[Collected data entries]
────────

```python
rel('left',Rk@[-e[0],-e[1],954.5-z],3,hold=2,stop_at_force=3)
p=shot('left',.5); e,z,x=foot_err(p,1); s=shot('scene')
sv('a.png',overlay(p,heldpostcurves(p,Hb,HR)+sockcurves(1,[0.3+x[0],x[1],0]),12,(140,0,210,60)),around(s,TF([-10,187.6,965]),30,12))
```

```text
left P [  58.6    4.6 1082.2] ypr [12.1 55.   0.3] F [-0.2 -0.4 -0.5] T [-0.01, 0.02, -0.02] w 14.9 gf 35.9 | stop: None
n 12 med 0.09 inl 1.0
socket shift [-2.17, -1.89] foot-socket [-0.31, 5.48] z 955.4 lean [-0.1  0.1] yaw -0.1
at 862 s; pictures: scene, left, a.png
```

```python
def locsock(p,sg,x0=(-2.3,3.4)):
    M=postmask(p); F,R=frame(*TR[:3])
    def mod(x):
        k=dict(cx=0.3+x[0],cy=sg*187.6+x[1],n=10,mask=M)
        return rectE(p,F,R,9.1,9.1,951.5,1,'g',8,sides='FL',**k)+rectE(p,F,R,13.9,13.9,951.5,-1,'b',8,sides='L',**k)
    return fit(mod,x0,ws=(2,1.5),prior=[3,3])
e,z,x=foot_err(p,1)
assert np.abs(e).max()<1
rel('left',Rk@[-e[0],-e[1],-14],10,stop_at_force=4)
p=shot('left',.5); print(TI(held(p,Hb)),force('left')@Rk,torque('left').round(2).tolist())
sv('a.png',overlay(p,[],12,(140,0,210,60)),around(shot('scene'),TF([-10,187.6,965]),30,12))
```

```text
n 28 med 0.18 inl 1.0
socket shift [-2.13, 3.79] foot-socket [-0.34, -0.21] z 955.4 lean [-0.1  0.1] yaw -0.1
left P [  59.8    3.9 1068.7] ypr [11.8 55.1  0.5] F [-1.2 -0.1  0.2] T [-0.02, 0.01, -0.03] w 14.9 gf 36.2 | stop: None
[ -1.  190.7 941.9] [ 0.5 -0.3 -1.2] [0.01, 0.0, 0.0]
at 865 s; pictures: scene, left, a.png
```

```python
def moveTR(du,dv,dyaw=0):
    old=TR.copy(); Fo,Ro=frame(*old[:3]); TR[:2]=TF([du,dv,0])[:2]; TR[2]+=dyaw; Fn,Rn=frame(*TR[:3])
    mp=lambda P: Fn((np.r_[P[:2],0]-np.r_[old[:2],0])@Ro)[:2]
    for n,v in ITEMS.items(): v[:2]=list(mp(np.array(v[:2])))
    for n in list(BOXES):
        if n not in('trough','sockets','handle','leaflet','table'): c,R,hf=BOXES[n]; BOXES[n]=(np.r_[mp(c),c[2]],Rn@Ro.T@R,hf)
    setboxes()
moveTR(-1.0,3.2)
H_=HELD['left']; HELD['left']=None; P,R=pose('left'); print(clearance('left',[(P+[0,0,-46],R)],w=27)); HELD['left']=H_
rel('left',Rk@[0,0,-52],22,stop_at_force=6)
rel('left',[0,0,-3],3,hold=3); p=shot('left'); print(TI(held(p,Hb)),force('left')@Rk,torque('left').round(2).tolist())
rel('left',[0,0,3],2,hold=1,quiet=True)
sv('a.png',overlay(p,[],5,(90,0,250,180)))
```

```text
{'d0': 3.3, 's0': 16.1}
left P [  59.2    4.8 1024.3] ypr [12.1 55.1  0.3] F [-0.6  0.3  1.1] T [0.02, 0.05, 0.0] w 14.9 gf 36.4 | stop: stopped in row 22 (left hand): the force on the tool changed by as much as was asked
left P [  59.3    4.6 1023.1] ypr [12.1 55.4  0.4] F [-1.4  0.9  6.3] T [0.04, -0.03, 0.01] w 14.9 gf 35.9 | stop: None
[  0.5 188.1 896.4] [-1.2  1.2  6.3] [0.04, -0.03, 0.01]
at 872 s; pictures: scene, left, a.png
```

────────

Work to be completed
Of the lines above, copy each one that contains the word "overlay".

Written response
sv('a.png',overlay(p,heldpostcurves(p,Hb,HR)+sockcurves(1,[0.3+x[0],x[1],0]),12,(140,0,210,60)),around(s,TF([-10,187.6,965]),30,12))
sv('a.png',overlay(p,[],12,(140,0,210,60)),around(shot('scene'),TF([-10,187.6,965]),30,12))
sv('a.png',overlay(p,[],5,(90,0,250,180)))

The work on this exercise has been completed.